10.17 Linear metres (76 physical shelfmarks)

Language of Materials

  • English
  • Latin
  • Greek, Ancient (to 1453)
  • Greek, Modern (1453-)
  • French
  • German

English, with occasional use of Latin, Ancient Greek, Modern Greek, French, German.

Conditions Governing Access

Some material is closed.

Preferred Citation

Oxford, Bodleian Libraries [followed by shelfmark and folio or page reference, e.g. MS. 10641/1].

Please see our help page for further guidance on citing archives and manuscripts.

Full range of shelfmarks:

MSS. 10641/1-75; Library Objects JL 954

Collection ID (for staff)

CMD ID 10641

Abstract

Papers of the poet and playwright Frederick Louis MacNeice (1907-1963), with papers of Hedli MacNeice, née Anderson (1907-1990)

Biographical / Historical

Frederick Louis MacNeice was born in Belfast on 12 September 1907, the youngest of three children of John Frederick MacNeice (1866–1942), then rector of Holy Trinity, Belfast, and his wife, Elizabeth Margaret (‘Lilly’)(1866–1914), daughter of Martin Clesham, of Co. Galway. In 1908, the MacNeice family moved to Carrickfergus, where Louis MacNeice's father was rector from 1908 to 1931. In those early years his mother was often ill, his father preoccupied and remote. The death of their mother in 1914 was a severe blow for the MacNeice children, who were looked after by a cook and a governess until 1917, when their father brought home a new wife, Georgina Beatrice Greer.

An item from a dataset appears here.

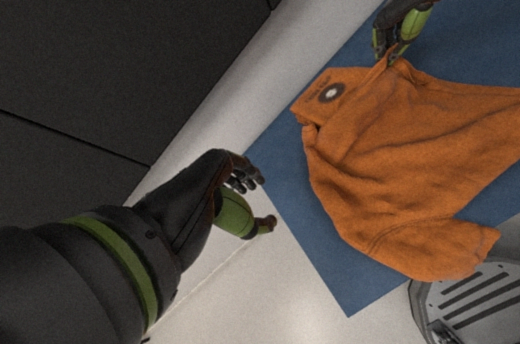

When MacNeice was ten, he was sent to Sherborne preparatory school, and in autumn 1921 he went with an entrance scholarship to Marlborough College. There, John Betjeman, Bernard Spencer, John Hilton, Graham Shepard, and Anthony Blunt were among his contemporaries, and MacNeice wrote a great deal of verse, maturing rapidly and precociously in an aesthetic and intellectual ambience. In 1926 he won a postmastership to Merton College, Oxford. He continued to write - chiefly poems and stories of satire and fantasy - and in time became friendly with other poets, notably W. H. Auden, Stephen Spender, and Clere Parsons. During his time at Oxford, he edited Oxford Poetry with Stephen Spender, and published his first book of poems, Blind Fireworks (1929). In 1930, MacNeice graduated with a ‘First’ in literae humaniores, and having just obtained a lectureship in classics at the University of Birmingham, he married Giovanna Marie Thérèse Babette (‘Mary’) Ezra (1908–1991), daughter of David Ezra and stepdaughter of John Beazley, on 21 June.

During his years in Birmingham, MacNeice continued to write, including the novel Roundabout Way (1932) under the pseudonym Louis Malone, contributions to New Verse and other periodicals, and a second volume of Poems (1935). He became a lasting friend of the head of his department, Professor E.R. Dodds (1893-1979), his lifelong mentor who became professor of Greek at Oxford, and who encouraged him to work on a translation of Aeschylus's Agamemnon (1936). In May 1934, son Daniel John had been born, but the MacNeices’ relationship was struggling, and in November 1935, Mary left her husband for the Russian-American student Charles Katzman. In 1936, MacNeice travelled to Spain with Anthony Blunt, and to Iceland with W.H. Auden, a journey about which they subsequently wrote Letters from Iceland (1937). It was through Auden that he met Nancy Culliford Sharp (1909-2001), then the wife of the painter William Coldstream, who later married Michael Spender. They were instantly attracted, and in 1937 began a passionate affair.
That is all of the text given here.